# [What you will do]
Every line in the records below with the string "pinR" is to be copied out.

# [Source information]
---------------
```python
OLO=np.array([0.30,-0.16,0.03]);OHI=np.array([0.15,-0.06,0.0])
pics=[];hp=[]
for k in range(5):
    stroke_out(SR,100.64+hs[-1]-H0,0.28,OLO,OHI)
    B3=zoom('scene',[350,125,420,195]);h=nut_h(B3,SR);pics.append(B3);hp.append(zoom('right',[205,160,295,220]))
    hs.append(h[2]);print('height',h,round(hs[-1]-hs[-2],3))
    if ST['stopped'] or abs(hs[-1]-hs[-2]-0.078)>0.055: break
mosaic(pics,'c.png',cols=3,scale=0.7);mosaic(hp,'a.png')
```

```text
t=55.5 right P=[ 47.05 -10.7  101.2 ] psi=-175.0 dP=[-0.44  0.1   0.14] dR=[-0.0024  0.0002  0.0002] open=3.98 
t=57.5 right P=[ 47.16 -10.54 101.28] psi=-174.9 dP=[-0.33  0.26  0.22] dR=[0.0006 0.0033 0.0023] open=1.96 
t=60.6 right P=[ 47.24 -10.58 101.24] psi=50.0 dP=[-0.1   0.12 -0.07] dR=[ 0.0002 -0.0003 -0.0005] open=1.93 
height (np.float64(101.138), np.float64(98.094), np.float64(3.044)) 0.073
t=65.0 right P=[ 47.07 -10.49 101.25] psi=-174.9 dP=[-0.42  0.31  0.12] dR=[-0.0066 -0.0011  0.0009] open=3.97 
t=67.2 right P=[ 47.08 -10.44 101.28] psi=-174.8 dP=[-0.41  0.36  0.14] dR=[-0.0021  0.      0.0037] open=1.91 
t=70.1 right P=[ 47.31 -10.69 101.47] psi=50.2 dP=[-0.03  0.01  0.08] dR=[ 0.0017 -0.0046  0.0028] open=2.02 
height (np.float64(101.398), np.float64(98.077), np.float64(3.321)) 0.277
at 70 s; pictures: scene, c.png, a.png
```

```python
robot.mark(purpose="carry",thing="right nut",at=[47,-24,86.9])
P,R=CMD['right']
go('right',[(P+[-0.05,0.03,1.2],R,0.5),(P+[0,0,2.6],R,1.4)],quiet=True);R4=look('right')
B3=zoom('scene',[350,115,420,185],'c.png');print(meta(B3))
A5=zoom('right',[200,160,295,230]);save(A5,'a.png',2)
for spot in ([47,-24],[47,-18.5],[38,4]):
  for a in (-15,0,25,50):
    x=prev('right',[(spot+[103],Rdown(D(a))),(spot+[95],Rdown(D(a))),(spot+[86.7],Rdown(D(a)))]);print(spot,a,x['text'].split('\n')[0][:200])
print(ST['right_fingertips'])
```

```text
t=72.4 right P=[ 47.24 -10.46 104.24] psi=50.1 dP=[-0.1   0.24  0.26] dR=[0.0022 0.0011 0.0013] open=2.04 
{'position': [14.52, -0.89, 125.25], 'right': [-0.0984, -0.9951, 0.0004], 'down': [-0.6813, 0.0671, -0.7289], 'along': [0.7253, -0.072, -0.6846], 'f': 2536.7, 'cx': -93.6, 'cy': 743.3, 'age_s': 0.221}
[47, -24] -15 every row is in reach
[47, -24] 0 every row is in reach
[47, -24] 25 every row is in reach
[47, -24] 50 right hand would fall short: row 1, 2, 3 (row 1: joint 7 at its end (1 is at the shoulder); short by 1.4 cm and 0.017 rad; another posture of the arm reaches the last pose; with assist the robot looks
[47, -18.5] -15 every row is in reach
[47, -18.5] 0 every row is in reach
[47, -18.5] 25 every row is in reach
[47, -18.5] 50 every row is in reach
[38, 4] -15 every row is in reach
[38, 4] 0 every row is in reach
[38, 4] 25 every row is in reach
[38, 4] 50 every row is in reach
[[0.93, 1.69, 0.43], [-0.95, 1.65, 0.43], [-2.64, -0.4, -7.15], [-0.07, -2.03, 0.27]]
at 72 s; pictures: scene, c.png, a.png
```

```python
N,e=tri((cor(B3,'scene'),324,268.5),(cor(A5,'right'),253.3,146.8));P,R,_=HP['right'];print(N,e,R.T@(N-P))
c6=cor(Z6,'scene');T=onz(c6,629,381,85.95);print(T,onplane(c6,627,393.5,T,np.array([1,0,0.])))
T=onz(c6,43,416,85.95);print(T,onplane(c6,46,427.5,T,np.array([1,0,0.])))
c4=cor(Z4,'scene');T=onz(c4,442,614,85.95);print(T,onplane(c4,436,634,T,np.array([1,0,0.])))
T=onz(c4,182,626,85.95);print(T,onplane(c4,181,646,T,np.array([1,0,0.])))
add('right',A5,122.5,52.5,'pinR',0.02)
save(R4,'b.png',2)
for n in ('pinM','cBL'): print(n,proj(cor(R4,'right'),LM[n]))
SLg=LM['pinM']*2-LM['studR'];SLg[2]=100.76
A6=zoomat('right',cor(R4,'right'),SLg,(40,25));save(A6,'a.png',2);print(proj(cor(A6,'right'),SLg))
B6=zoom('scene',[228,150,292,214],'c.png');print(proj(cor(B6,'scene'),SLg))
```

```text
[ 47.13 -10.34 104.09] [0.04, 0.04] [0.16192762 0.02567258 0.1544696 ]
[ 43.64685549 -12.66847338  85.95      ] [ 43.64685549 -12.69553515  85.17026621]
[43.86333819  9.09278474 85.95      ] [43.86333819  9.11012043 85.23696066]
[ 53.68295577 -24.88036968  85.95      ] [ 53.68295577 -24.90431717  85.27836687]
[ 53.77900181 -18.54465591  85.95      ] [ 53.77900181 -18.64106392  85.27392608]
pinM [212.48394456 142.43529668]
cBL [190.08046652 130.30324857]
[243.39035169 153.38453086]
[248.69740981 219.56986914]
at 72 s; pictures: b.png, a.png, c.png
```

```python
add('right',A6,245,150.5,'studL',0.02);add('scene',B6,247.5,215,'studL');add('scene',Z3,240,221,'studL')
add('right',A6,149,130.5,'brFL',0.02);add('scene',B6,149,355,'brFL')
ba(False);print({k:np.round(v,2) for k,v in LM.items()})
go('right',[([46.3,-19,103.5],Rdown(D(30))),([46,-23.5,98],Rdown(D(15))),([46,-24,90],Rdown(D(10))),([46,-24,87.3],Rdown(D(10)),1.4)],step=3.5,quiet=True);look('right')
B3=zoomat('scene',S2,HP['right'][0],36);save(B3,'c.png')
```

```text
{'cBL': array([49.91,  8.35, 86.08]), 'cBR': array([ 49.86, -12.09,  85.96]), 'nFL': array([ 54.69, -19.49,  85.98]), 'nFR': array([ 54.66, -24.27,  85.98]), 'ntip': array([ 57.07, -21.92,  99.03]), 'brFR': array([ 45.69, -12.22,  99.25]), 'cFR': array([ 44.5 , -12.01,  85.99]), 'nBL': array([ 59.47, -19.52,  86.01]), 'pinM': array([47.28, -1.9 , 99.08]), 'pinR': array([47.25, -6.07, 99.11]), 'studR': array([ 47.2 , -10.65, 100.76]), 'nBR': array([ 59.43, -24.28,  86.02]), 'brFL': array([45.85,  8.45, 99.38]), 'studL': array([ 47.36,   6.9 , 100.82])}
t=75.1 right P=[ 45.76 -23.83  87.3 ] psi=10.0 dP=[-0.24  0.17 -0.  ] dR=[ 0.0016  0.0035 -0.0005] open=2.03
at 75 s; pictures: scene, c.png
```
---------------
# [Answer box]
add('right',A5,122.5,52.5,'pinR',0.02)
{'cBL': array([49.91,  8.35, 86.08]), 'cBR': array([ 49.86, -12.09,  85.96]), 'nFL': array([ 54.69, -19.49,  85.98]), 'nFR': array([ 54.66, -24.27,  85.98]), 'ntip': array([ 57.07, -21.92,  99.03]), 'brFR': array([ 45.69, -12.22,  99.25]), 'cFR': array([ 44.5 , -12.01,  85.99]), 'nBL': array([ 59.47, -19.52,  86.01]), 'pinM': array([47.28, -1.9 , 99.08]), 'pinR': array([47.25, -6.07, 99.11]), 'studR': array([ 47.2 , -10.65, 100.76]), 'nBR': array([ 59.43, -24.28,  86.02]), 'brFL': array([45.85,  8.45, 99.38]), 'studL': array([ 47.36,   6.9 , 100.82])}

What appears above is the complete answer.